— Не помню.
— Я тоже. Все равно нам не выговорить его фамилии.
— Продолжай. Так, значит, будь он здесь...
— Ну, я бы позволила тебе застрелить его и даже пальцем бы не шевельнула, чтоб его защитить. И даже сказала бы тебе потом: «Молодец». — Эта тема оживила ее. — Ты помнишь, я говорила тебе, что до сих пор не могут изобрести противогазов для грудных детей? Вот что должно быть у него в голове. Матери, живые, смотрят через стекла противогазов, как их детей выворачивает наизнанку.
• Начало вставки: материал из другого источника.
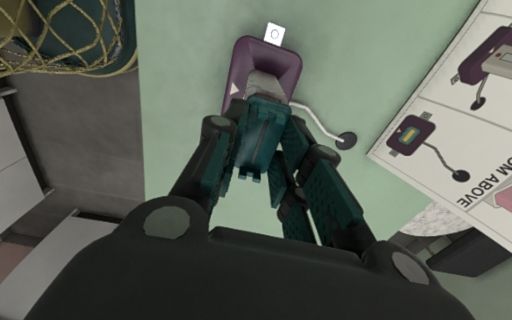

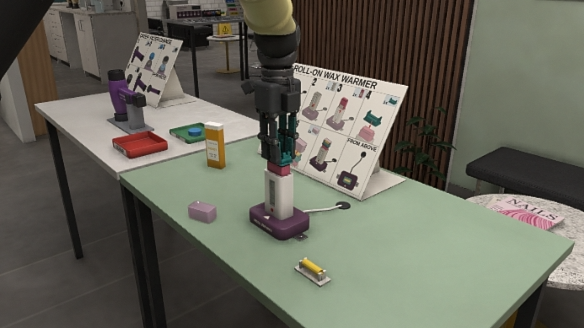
— Беднякам повезет, — упрямо сказал он. — А до богатых какое мне дело? Проклятая жизнь! А зачем люди детей заводят? — Она едва различала в темноте его напряженную скорчившуюся фигуру. — Любят только себя, — сказал он. — Им одно лишь — поразвлечься, и плевать они хотели, что кто-то увидит свет уродом. Три минуты в постели или под стенкой, а тому, кто родится, целую жизнь маяться. — Он невесело засмеялся, отчетливо представив себе кухонный стол, кухонный нож на полу, платье матери, все залитое кровью. Он пояснил: — Видишь ли, я прошел воспитание в одном из детских домов его величества. Их так и называют — дома. Что, ты думаешь, значит слово «дом»? — Но он не дал ей ответить. — По-твоему, это муж, у которого есть работа, газовая плита на кухне и двуспальная кровать, домашние туфли, детская колыбелька и все такое прочее? Это не дом. Дом — это карцер, куда сажают тех, кто разговаривал на молитве. За любую мелочь — порка или сажают на хлеб и воду. А того, кто вздумает немного пошалить, сержант тут же отдерет за волосы. Вот в каком доме я вырос.
— Но ведь он пытался изменить этот мир, разве нет? Он был такой же простой человек, как и мы?
— О ком ты?
— Да все об этом убитом, как там его... Разве ты не читал о нем в газетах? Как он урезал военные расходы, чтобы помочь расчистить трущобы? Я помню фотоснимки: он осматривает новые квартиры, разговаривает с детьми. Он был не из богатых. Такой бы не стал начинать войну. За это его и убрали. Держу пари, есть такие, которым его смерть открыла путь к наживе. К тому же, всего в жизни он добился сам, так было написано в некрологах. Его отец был вором, а мать покончила жизнь...
— Самоубийством? — прошептал Рейвен. — Ты читала, как она...
— Она утопилась.
— Да-а, — протянул Рейвен, — послушаешь тебя и поневоле задумаешься...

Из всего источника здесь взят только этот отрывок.